For Lucio Cruz Ramirez, a 48-year-old father of nine, coffee has been a difficult life, but one that paid off. Last year, on a four-acre Chiapas farm near La Paz--a two-hour walk from his house--he harvested 2,000 pounds of coffee beans from his 2,750 plants. After partially processing the beans in his back yard, he sold them to local middlemen for a total of $2,100, accounting for 95% of his family’s annual cash income. For this past crop cycle, the same amount of beans would have brought just $1,000. The harsh economic realities have caused six out of 10 growers in La Paz to leave for Tijuana. “May their fortunes change in the factories,” Cruz says, crossing himself.

What’s happening in La Paz and elsewhere in Latin America can be traced, in part, to the World Bank and European bilaterals, which in the ‘90s financed and artificially promoted export-led growth in some of the poorest Asian and African countries. (These countries together produce 80% of world’s robusta beans.) While the specialty American coffee market shunned the lower quality beans, Europeans took advantage of the glut and began using more robustas in their coffee blends, which hurt the market for arabicas.
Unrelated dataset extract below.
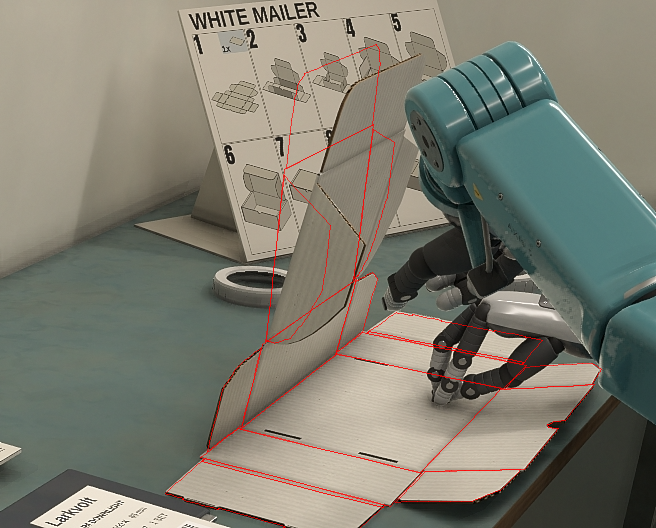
Flush with cash, Vietnam consistently logged 4% to 5% annual agricultural growth, helped along by $300 million of World Bank investments in irrigation, agricultural diversification, rural transport and energy.

The impact on coffee production may not have been direct, but it was substantial. World lending organizations talked about “trade, not aid,” and about stimulating low-cost production and ending market inefficiencies. Yet it was multilateral farm subsidies, not free market forces, that seem to have enabled Vietnam to expand holdings, invest in productive infrastructure, and dramatically increase robusta exports. Ironically, one of the principal losers in the devaluation of coffee is Vietnam, where farmers cannot cover production costs even with dollar-a-day laborers.
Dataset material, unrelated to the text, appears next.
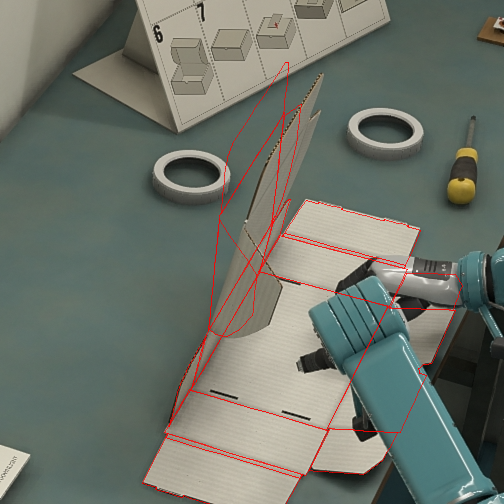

So no, this is not a normal supply-demand business cycle. Rather, the rotting beans outside Hanoi and Huatusco reek of a superficially effective but ultimately flawed model of economic growth that ignores the world market. Vietnam subsidized an oversupply of robusta beans at a time when demand for mediocre coffee had been flat for decades. The marketplace was largely ignored at a time when all consumer trends were pointing in the opposite direction. The result is that coffee farming in the third world, once a way out of poverty and involvement with the drug trade, is today a calamitous career for millions of people.